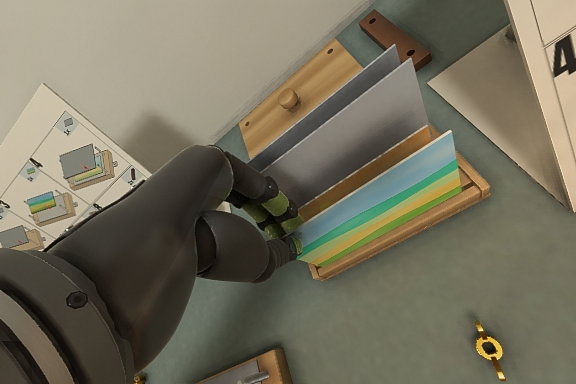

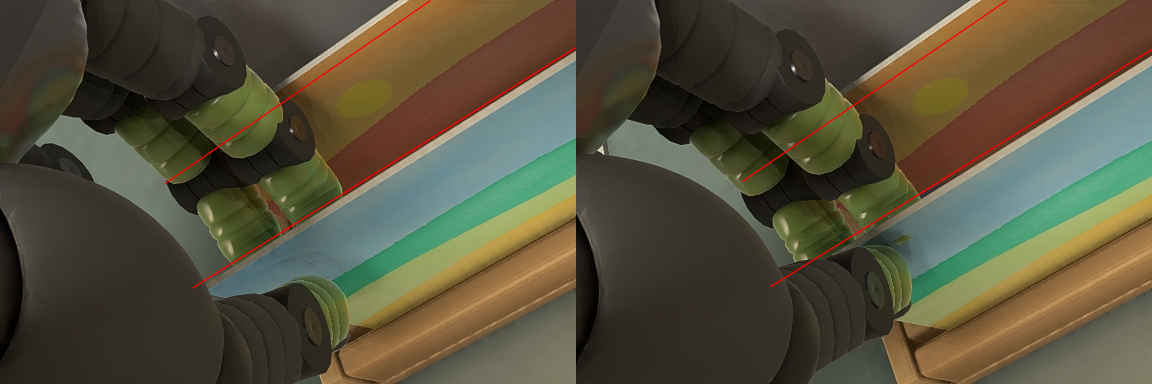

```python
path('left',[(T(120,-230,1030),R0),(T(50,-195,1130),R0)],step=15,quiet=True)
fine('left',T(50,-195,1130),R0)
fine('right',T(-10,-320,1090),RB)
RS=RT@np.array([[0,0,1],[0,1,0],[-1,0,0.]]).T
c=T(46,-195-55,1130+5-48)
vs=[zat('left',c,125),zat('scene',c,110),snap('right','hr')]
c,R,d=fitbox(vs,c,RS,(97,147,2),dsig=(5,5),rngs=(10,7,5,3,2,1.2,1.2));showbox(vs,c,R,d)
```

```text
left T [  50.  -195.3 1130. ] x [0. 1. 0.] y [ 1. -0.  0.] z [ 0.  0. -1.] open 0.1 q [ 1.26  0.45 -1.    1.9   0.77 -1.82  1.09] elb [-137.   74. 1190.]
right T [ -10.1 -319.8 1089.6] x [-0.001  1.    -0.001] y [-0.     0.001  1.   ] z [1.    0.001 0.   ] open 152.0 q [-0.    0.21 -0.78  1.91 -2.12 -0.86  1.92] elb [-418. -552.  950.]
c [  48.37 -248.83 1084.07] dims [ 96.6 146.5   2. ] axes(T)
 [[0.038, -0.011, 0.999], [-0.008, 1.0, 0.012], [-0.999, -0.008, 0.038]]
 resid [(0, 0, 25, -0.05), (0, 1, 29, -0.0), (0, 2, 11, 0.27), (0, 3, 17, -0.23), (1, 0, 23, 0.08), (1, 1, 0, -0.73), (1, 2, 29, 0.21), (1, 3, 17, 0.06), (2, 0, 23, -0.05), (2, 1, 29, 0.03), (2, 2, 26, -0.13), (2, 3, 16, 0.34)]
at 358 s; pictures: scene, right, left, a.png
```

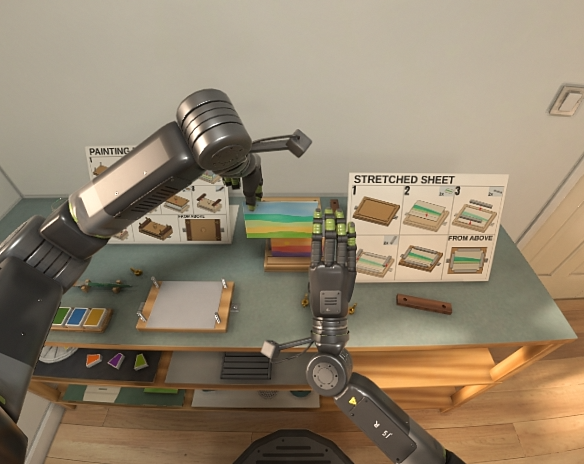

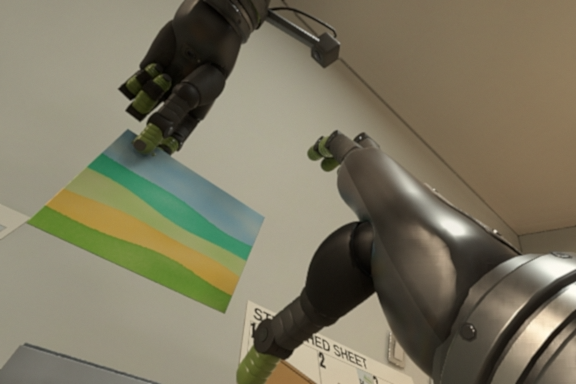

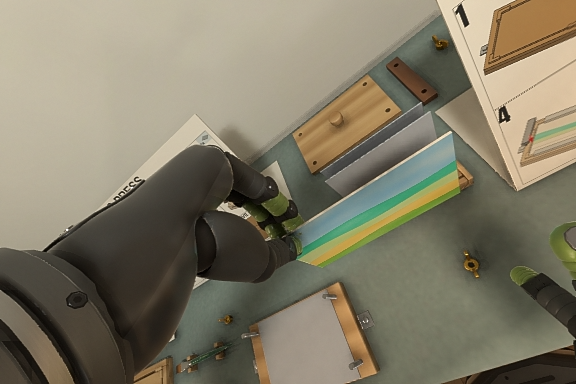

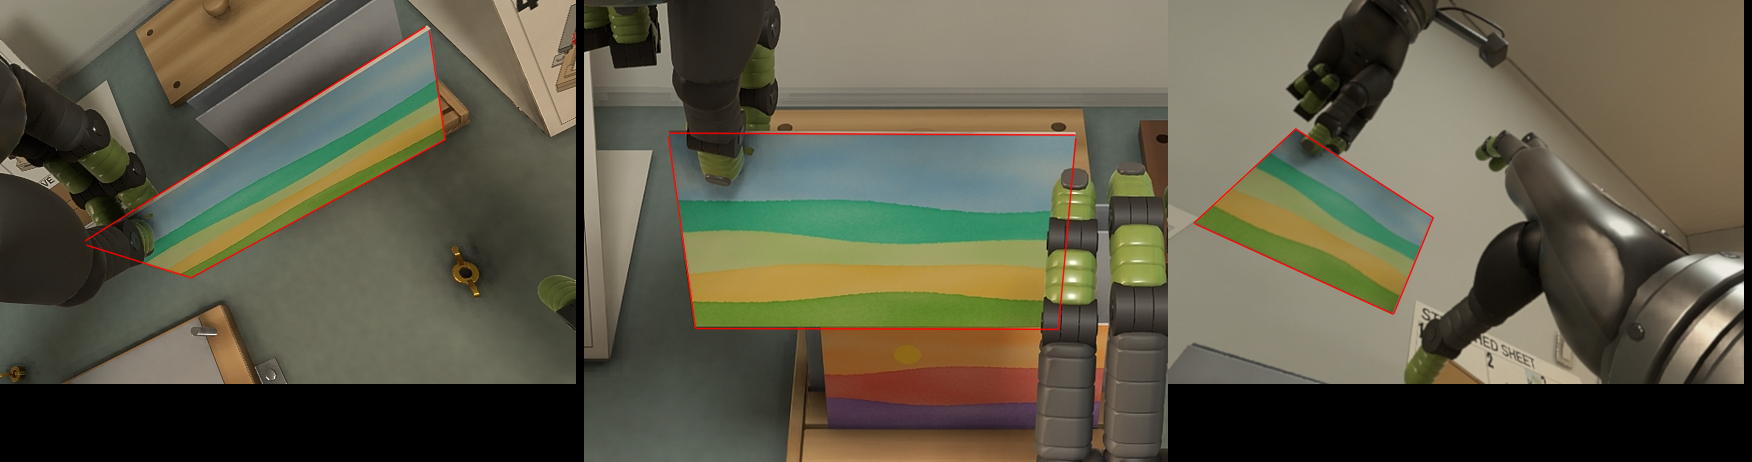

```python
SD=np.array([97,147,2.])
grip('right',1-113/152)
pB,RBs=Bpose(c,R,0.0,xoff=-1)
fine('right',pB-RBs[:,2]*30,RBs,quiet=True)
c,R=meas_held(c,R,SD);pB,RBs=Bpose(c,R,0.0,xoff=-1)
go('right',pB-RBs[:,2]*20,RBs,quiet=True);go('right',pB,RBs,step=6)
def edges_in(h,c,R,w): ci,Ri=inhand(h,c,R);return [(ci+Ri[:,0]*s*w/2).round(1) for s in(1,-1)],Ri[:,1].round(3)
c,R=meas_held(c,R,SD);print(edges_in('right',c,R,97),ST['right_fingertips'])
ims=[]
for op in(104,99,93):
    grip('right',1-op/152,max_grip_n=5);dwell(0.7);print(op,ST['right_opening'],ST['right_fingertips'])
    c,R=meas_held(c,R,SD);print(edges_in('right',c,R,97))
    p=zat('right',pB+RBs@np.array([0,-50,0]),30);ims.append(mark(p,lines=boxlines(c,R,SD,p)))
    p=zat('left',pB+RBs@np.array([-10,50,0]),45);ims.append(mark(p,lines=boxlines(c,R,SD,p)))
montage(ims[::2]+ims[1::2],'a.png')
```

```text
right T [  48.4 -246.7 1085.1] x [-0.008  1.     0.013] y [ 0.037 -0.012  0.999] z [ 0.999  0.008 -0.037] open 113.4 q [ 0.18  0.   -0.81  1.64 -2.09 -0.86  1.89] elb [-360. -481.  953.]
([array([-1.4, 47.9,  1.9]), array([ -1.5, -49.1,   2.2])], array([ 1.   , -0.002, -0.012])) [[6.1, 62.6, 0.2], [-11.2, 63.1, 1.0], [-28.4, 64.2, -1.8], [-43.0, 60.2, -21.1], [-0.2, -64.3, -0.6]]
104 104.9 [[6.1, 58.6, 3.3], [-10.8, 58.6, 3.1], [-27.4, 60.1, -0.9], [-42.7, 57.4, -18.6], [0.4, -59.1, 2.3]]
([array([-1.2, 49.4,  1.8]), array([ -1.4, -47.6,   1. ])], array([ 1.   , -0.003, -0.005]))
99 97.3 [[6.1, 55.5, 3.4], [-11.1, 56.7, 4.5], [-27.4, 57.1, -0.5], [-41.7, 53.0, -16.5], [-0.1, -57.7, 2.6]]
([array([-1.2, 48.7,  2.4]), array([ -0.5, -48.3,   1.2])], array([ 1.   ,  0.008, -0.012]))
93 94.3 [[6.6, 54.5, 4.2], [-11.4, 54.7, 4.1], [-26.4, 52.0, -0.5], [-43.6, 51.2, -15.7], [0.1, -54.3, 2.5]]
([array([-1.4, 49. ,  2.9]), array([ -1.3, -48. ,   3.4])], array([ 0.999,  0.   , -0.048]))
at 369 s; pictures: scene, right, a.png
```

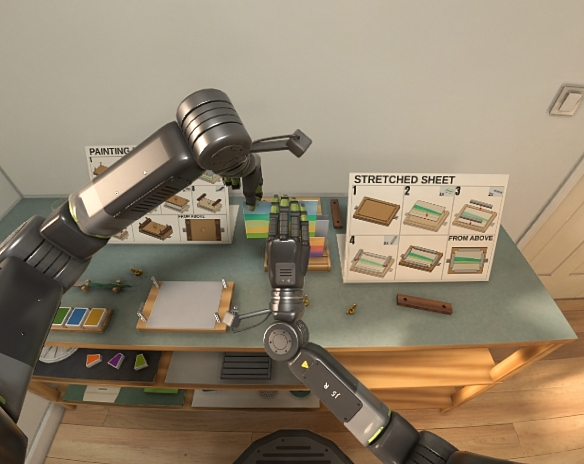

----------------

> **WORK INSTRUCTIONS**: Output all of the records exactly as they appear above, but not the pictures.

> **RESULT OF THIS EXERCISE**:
```python
path('left',[(T(120,-230,1030),R0),(T(50,-195,1130),R0)],step=15,quiet=True)
fine('left',T(50,-195,1130),R0)
fine('right',T(-10,-320,1090),RB)
RS=RT@np.array([[0,0,1],[0,1,0],[-1,0,0.]]).T
c=T(46,-195-55,1130+5-48)
vs=[zat('left',c,125),zat('scene',c,110),snap('right','hr')]
c,R,d=fitbox(vs,c,RS,(97,147,2),dsig=(5,5),rngs=(10,7,5,3,2,1.2,1.2));showbox(vs,c,R,d)
```

```text
left T [  50.  -195.3 1130. ] x [0. 1. 0.] y [ 1. -0.  0.] z [ 0.  0. -1.] open 0.1 q [ 1.26  0.45 -1.    1.9   0.77 -1.82  1.09] elb [-137.   74. 1190.]
right T [ -10.1 -319.8 1089.6] x [-0.001  1.    -0.001] y [-0.     0.001  1.   ] z [1.    0.001 0.   ] open 152.0 q [-0.    0.21 -0.78  1.91 -2.12 -0.86  1.92] elb [-418. -552.  950.]
c [  48.37 -248.83 1084.07] dims [ 96.6 146.5   2. ] axes(T)
 [[0.038, -0.011, 0.999], [-0.008, 1.0, 0.012], [-0.999, -0.008, 0.038]]
 resid [(0, 0, 25, -0.05), (0, 1, 29, -0.0), (0, 2, 11, 0.27), (0, 3, 17, -0.23), (1, 0, 23, 0.08), (1, 1, 0, -0.73), (1, 2, 29, 0.21), (1, 3, 17, 0.06), (2, 0, 23, -0.05), (2, 1, 29, 0.03), (2, 2, 26, -0.13), (2, 3, 16, 0.34)]
at 358 s; pictures: scene, right, left, a.png
```





```python
SD=np.array([97,147,2.])
grip('right',1-113/152)
pB,RBs=Bpose(c,R,0.0,xoff=-1)
fine('right',pB-RBs[:,2]*30,RBs,quiet=True)
c,R=meas_held(c,R,SD);pB,RBs=Bpose(c,R,0.0,xoff=-1)
go('right',pB-RBs[:,2]*20,RBs,quiet=True);go('right',pB,RBs,step=6)
def edges_in(h,c,R,w): ci,Ri=inhand(h,c,R);return [(ci+Ri[:,0]*s*w/2).round(1) for s in(1,-1)],Ri[:,1].round(3)
c,R=meas_held(c,R,SD);print(edges_in('right',c,R,97),ST['right_fingertips'])
ims=[]
for op in(104,99,93):
    grip('right',1-op/152,max_grip_n=5);dwell(0.7);print(op,ST['right_opening'],ST['right_fingertips'])
    c,R=meas_held(c,R,SD);print(edges_in('right',c,R,97))
    p=zat('right',pB+RBs@np.array([0,-50,0]),30);ims.append(mark(p,lines=boxlines(c,R,SD,p)))
    p=zat('left',pB+RBs@np.array([-10,50,0]),45);ims.append(mark(p,lines=boxlines(c,R,SD,p)))
montage(ims[::2]+ims[1::2],'a.png')
```

```text
right T [  48.4 -246.7 1085.1] x [-0.008  1.     0.013] y [ 0.037 -0.012  0.999] z [ 0.999  0.008 -0.037] open 113.4 q [ 0.18  0.   -0.81  1.64 -2.09 -0.86  1.89] elb [-360. -481.  953.]
([array([-1.4, 47.9,  1.9]), array([ -1.5, -49.1,   2.2])], array([ 1.   , -0.002, -0.012])) [[6.1, 62.6, 0.2], [-11.2, 63.1, 1.0], [-28.4, 64.2, -1.8], [-43.0, 60.2, -21.1], [-0.2, -64.3, -0.6]]
104 104.9 [[6.1, 58.6, 3.3], [-10.8, 58.6, 3.1], [-27.4, 60.1, -0.9], [-42.7, 57.4, -18.6], [0.4, -59.1, 2.3]]
([array([-1.2, 49.4,  1.8]), array([ -1.4, -47.6,   1. ])], array([ 1.   , -0.003, -0.005]))
99 97.3 [[6.1, 55.5, 3.4], [-11.1, 56.7, 4.5], [-27.4, 57.1, -0.5], [-41.7, 53.0, -16.5], [-0.1, -57.7, 2.6]]
([array([-1.2, 48.7,  2.4]), array([ -0.5, -48.3,   1.2])], array([ 1.   ,  0.008, -0.012]))
93 94.3 [[6.6, 54.5, 4.2], [-11.4, 54.7, 4.1], [-26.4, 52.0, -0.5], [-43.6, 51.2, -15.7], [0.1, -54.3, 2.5]]
([array([-1.4, 49. ,  2.9]), array([ -1.3, -48. ,   3.4])], array([ 0.999,  0.   , -0.048]))
at 369 s; pictures: scene, right, a.png
```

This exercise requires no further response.